京都府教育委員会が、2026年実施の「大学3年生等チャレンジ選考試験」の実施要項を発表した。
大学3年生のうちに1次試験の一部または全部を受験し、合格基準を上回った科目は翌年度の採用試験で免除される、という仕組みである。
広がる「3年生選考」
この手の早期選考は、もはや珍しいものではなくなっている。
2023年にはまず東京都や千葉県、川崎市など8つの自治体が導入し、2024年には全体の約6割にあたる39自治体にまで拡大した。
横浜市の「大学3年生等早期チャレンジ!!」、神戸市の「大学3年生等早期チャレンジ選考」、大阪市や大阪府の「大学3年次前倒し特別選考」など、名称は違えど、いずれも大学3年のうちに筆記試験等を受けられるようにして、合格者に翌年の試験免除を与える制度である。
京都府の制度がやや特徴的なのは、1次試験の4科目(小論文・教職教養・専門・面接)を「選択制」で受験できる点だろう。
1つだけ受けることもできるし、すべて受けて最大で1次試験全免除を狙うこともできる。さらに、大学推薦による免除と組み合わせることもでき、制度設計としてはかなり柔軟である。
また、「大学3年生等応援プログラム」として説明会やオンデマンド講座、学校現場体験なども用意するという。
いわゆる「青田買い」の系譜
こうした早期選考の背景にあるのは、言うまでもなく深刻な教員不足である。そして、教員志望の学生を早期に囲い込もうとする動きは、実はもっと前から存在している。
東京都の「東京教師養成塾」は、大学生を対象に1年間の特別教育実習や講座を提供し、修了生は採用試験の1次選考が免除される制度で、すでに23期生の募集が行われている。修了生の合格率は100%ともいわれる。(※なお、現在はR9年に募集停止と出ています)
参考:東京教師養成塾(東京都教職員研修センター)
www.kyoiku-kensyu.metro.tokyo.lg.jp
横浜市にも「よこはま教師塾アイ・カレッジ」が存在し、大阪府にも「教志セミナー」と呼ばれる教員養成プログラムがあり、受講者には採用試験での優遇措置が設けられていた。
参考:よこはま教師塾アイ・カレッジ(横浜市)
いずれも、自治体が独自に養成プログラムを運営し、その受講者に採用上の特典を与えるという構図であり、教員版の「青田買い」と言ってもよいだろう。
もっとも、人材確保が急務である以上、こうした工夫がなされるのは仕方のない側面もある。民間企業でも経団連の就活ルール廃止(2018年)以降、採用活動はどんどん早期化している。
教育界だけが旧来のスケジュールに固執していられる状況ではないのだろう。
教育実習前の「採用」という矛盾
ただ、冷静に考えると不安になることがある。
教育実習は多くの場合、大学3年生か4年生で経験する。
つまり、3年生チャレンジ選考の段階では、まだ教壇に立った経験のない学生が少なくない。教育現場の実態を知らないまま「合格」が出てしまうことで、ミスマッチが起こる可能性はかえって高まるのではないだろうか。

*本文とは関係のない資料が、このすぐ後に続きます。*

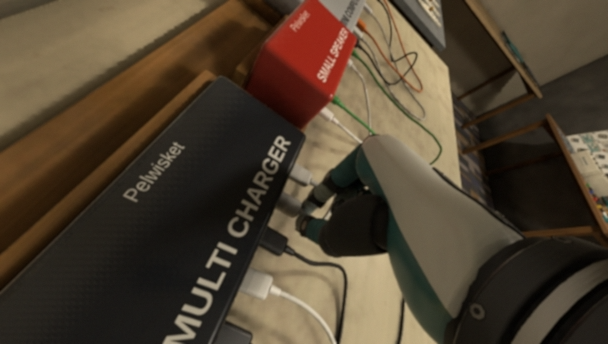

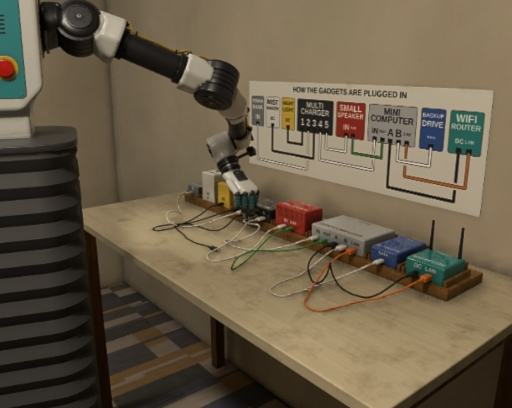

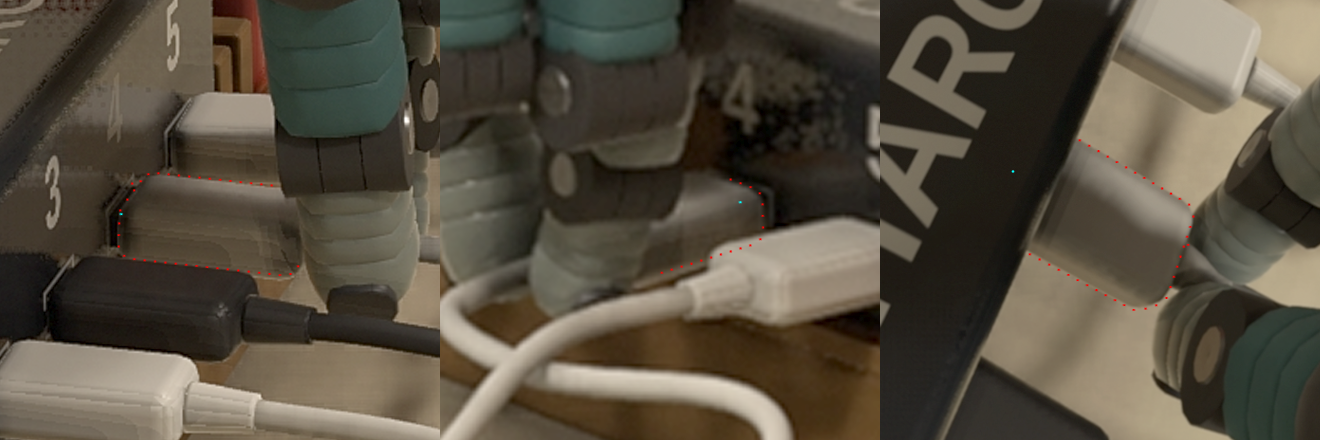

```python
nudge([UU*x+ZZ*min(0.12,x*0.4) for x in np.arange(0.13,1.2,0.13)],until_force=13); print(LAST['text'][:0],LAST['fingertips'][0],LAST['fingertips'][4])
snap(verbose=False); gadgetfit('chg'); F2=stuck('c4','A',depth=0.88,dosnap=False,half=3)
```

※上記の採用事情については、単年で語るべきことではない点には注意。とはいえ、辞退率は高まっていくことなのだろうと思う。
採用時期を早めれば早めるほど、「合格したけれど、やっぱり違った」という辞退者は増える。
高知県が大学3年生にも2次試験まで受験可能とする施策を打ち出したのは、まさにその辞退率の高さへの対応だが、これは果たして根本的な解決になるのだろうか。
結局、予算の話をしなければ何も変わらない
教員採用の早期化や選考方法の多様化は、たしかに「やらないよりはやったほうがいい」工夫ではあるだろう。しかし、辞退者が出れば採用数自体は変わらない。席を早く押さえても、座ってくれなければ意味がない。
根本的には、教員の労働環境そのものを見直さなければ、どうにもならないはずだ。長時間労働、部活動指導の負担、保護者対応の困難さ…こうした構造的な問題に手をつけずに、入口のタイミングだけをいじっている印象が拭えない。
教員採用に関する話題を見ていると、どうしても小手先の対策に終始しているように感じてしまう。「予算(給与)は絶対に増やさないぞ」という熱意ばかり見える。
早期化も複数回実施も大学推薦も教師塾も、すべて「制度の工夫」であって「待遇の改善」ではない。
教員確保対策として早期選抜・免除制度の拡大が進んでいることは事実であり、教員養成段階と学校現場の接続が強まっているのも確かである。採用制度の動向を理解しておくことは、若手確保や学校組織運営に直結する重要なテーマだ。しかし、そうした制度面の整備だけで「人が来る」と本気で思っているのだとしたら、それはあまりに楽観的だと思う。
「教員になりたい」と思えるだけの労働条件の整備が不可欠なのだと、あらためて思うのである。